1958 Bel Air Impala

1958 Bel Air ImpalaThe 1958 Impala Bel Air was the right car at the right time. The top-of-the-line, it featured new front end and rear end styling and was longer, lower and wider than its predecessors. Just looking at sales material from the period shows you the radical change the 1958 brought.

The front end was wider than its predecessor. It was inches lower than the 1957 and the big fins had turned into more styled rear ends where the Bel Air featured three rear light s and the standard Impala two. It seems as if they took the huge fin of the 57 and bent it down and around into a flat styling piece. It defined the reared as it looked like a semi-oval with three (or two) lights centered.

Chevrolet started releasing teasers as early as the Motorama show of 1956 where some of the styling cues that were later to show up were revealed such as the heavy used of chrome in in the front end and the long hood.

Chevy’s design team and Pontiac’s worked closely together Pontiac’s on the early models. This led to one corporate decision that would be made – Chevy would use the shared “A” corporate body. This body restyle was fun for the design team. The front end became far more rounded with a lower grille and the rear became sculpted.

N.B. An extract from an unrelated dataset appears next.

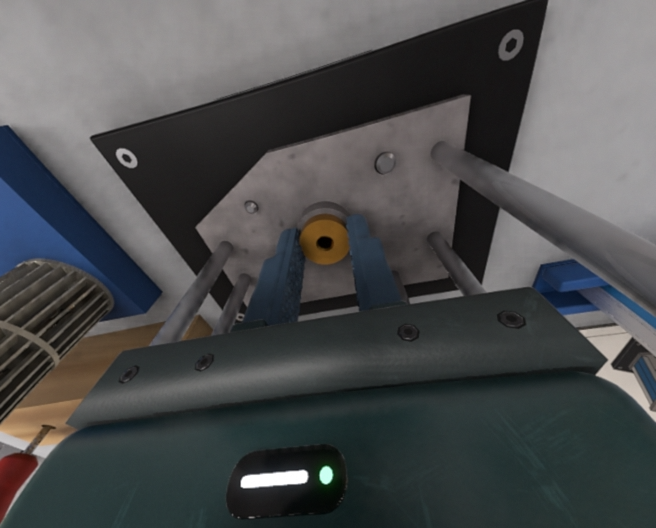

There was also going to be a new chassis underneath as the perimeter frame was abandoned in favor of what Chevy designers termed a modified X-frame. The design team – heading toward unibody construction, although they didn’t know it at the time – decided to criss-cross the frame members as they abandoned the typical ladder-on-frame production (the vehicle chassis was designed around a square with “ladder rungs” across from side to for rigidity). The Chevy design team, with a good deal of data to back them up, noted that by using an X configuration not only could you relocate the wheels, but you also were enhancing the inherent rigidity of the frame because the X could absorb torsional stress than the standard ladder/frame chassis.

The interesting piece for this was the X configuration also meant that you could lower things substantially and increase the amount of interior space, as well as the height of the vehicle.

As noted, this was a landmark vehicle. The design team opted for coil springs over leaf springs. Coils were also used up front and Chevy innovated with special points, it called links that pivoted and helped keep wheels flat on the road. Overall, the suspension changes – lower trailing arms retained up front and the results was a good, but soft ride.

There were new engine choices, although the 283 was still retained as the standard on the Impala, although the horsepower was beefed up to 265. Other engine changes included a compact 348 (350) cubic-inch engine whose configuration could by changed from 250 horsepower to 380, depending on the carburetion. Other standard engine choices included a 145-horsepower sixes and the 283 short-block.

The top-of-the-line Bel Air, that offered the 380, was available as a convertible or a coupe. The following year the Impala got promoted from a sub-series of the Bel Air became a series in its own right.